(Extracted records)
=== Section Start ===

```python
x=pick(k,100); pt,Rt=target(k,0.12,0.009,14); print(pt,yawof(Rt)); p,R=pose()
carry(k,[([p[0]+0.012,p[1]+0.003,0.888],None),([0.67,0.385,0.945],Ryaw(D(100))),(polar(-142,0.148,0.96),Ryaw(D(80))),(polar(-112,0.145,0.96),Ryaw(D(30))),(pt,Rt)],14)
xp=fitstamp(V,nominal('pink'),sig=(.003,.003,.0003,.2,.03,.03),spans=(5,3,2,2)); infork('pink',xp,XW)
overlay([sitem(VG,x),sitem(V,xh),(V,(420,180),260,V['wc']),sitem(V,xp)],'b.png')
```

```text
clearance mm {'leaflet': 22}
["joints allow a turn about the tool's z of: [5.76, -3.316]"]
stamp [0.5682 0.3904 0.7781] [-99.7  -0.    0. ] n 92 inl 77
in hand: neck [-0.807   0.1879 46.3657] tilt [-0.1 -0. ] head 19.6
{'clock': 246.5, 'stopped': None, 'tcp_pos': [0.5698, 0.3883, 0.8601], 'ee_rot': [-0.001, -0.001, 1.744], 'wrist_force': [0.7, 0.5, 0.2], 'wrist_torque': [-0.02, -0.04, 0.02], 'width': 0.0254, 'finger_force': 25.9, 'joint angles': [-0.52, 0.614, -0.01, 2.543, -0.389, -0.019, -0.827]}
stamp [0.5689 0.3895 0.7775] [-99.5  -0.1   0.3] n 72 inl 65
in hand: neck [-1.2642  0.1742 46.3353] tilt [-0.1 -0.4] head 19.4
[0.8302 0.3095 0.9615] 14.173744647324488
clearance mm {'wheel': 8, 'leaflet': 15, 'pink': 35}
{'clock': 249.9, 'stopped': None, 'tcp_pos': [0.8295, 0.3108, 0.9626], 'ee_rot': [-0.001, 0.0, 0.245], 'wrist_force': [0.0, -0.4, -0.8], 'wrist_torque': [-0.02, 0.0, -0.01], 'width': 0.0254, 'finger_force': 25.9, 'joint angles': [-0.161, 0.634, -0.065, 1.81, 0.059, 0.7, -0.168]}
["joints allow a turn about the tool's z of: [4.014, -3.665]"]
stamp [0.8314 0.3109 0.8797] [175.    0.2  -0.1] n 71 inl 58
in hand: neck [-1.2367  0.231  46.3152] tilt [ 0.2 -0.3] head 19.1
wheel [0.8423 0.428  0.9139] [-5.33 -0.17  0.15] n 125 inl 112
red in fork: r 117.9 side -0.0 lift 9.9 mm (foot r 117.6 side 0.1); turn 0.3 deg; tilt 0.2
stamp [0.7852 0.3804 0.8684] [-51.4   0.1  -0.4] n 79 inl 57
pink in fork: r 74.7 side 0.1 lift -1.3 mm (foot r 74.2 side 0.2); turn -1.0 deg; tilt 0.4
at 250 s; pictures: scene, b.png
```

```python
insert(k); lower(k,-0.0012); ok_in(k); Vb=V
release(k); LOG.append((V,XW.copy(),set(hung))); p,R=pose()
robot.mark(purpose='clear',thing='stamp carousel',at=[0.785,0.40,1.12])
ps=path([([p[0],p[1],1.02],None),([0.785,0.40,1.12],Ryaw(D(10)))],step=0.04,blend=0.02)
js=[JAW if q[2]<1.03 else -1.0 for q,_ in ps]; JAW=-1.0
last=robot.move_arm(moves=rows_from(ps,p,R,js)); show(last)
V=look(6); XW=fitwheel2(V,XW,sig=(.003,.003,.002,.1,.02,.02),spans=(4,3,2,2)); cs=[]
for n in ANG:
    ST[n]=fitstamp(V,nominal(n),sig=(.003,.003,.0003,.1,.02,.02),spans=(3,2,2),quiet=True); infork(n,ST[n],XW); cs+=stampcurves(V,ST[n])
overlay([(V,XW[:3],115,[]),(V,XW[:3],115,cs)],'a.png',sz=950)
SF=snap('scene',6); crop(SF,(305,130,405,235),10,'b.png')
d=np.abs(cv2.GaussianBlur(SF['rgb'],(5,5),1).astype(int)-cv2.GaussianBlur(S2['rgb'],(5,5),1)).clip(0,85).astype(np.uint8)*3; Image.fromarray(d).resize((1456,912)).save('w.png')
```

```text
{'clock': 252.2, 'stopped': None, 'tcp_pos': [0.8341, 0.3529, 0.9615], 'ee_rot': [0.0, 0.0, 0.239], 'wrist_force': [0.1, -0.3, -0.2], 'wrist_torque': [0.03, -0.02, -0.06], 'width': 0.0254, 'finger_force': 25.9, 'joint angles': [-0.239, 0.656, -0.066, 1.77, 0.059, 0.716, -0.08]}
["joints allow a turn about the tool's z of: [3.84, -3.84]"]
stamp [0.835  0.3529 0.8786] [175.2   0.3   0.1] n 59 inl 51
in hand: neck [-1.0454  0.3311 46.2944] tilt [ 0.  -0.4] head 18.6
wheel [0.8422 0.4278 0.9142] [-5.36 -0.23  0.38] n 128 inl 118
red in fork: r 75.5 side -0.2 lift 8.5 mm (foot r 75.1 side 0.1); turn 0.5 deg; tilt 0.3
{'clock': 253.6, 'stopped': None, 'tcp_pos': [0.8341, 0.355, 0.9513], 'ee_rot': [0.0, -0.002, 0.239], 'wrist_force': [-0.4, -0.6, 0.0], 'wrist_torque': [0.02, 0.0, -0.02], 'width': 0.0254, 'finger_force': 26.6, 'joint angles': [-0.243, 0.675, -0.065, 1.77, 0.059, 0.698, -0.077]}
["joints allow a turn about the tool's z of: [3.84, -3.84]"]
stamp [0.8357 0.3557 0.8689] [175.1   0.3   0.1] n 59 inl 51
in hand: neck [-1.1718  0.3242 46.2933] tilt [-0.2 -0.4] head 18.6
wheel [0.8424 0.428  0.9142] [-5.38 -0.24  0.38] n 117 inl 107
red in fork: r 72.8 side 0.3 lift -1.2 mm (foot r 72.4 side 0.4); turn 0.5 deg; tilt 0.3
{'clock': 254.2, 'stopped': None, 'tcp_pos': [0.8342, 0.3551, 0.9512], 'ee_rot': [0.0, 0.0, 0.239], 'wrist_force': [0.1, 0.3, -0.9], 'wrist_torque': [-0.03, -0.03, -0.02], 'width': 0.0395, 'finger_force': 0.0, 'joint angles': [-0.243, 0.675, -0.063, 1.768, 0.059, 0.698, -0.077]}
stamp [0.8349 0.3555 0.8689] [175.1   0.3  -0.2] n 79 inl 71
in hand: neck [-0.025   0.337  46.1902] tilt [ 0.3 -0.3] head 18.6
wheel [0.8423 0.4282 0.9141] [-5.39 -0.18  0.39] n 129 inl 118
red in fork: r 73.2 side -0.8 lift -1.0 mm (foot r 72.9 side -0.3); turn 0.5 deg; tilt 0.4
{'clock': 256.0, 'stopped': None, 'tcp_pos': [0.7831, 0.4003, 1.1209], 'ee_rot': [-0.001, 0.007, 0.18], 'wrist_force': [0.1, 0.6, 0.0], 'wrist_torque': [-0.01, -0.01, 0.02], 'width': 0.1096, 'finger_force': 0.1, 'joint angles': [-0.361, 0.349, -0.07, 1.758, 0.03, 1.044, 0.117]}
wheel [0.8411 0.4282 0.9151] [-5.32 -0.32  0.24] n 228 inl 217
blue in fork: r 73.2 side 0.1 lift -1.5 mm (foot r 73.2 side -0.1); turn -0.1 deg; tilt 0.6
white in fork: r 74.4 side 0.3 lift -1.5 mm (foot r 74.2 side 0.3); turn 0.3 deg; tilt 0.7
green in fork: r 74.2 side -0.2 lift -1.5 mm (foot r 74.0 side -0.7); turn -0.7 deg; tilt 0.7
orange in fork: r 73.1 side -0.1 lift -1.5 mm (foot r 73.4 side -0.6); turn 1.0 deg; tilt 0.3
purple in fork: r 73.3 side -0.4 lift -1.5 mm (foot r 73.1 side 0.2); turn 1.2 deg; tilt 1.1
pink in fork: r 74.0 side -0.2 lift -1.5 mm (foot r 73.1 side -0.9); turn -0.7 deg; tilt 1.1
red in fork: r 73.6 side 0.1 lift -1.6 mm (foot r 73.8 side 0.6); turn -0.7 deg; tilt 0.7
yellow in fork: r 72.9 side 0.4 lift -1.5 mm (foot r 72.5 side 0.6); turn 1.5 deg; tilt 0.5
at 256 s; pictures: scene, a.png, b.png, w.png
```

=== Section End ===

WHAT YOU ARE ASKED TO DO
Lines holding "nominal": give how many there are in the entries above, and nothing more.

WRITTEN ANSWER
2